Let it be noted that this whole mess exists because generics in Java were implemented with type erasure so their introduction wouldn't break legacy code. I personally think this was a bad idea, but it does show that when a language is evolving, there are a bunch of constraints the designers must be aware of.

[1] http://www.amazon.com/Effective-Java-Edition-Joshua-Bloch/dp...

This doesn't seem to have anything to do with type erasure, does it? It's needed for type-safe generics. Even without type erasure, you still need type safety. If your generics are always covariant (like Dart's are), you break type safety.

I think the mistake the Java designers made here was going with use-site variance instead of definition-site variance.

Yes, you're right. We're talking about variance when it comes to the "? extends, ? super" situation, not erasure. And you're also right the things would be better with definition-site variance.

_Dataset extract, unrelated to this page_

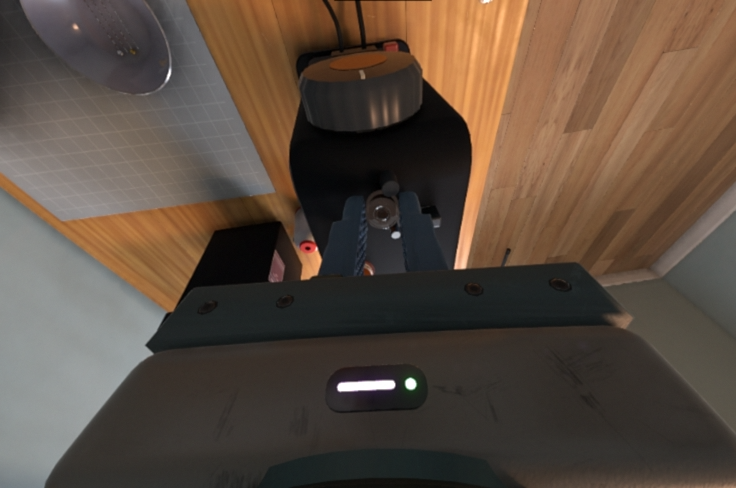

On the other hand, sometimes I think an unsound type system with List<String> being a subtype of List<Object> would be better than what we have today, for pragmatic reasons. Of course, I think this makes me a non-type-theorist, as what I'm saying is considered heresy in some circles [1].

[1] http://lambda-the-ultimate.org/node/4377 (search for unsound).

But than you can never get anything from List<String>! Because you never know what type are you getting!

On the other hand, if your structure is immutable it would probably work.

"? extends" is a cool question because even if you know nothing theoretical about generics, you can figure it out with a few hints because it does have an actual underlying reason. Or you can't - even with massive hinting some people are just afraid to guess and reason. So it's a nice test.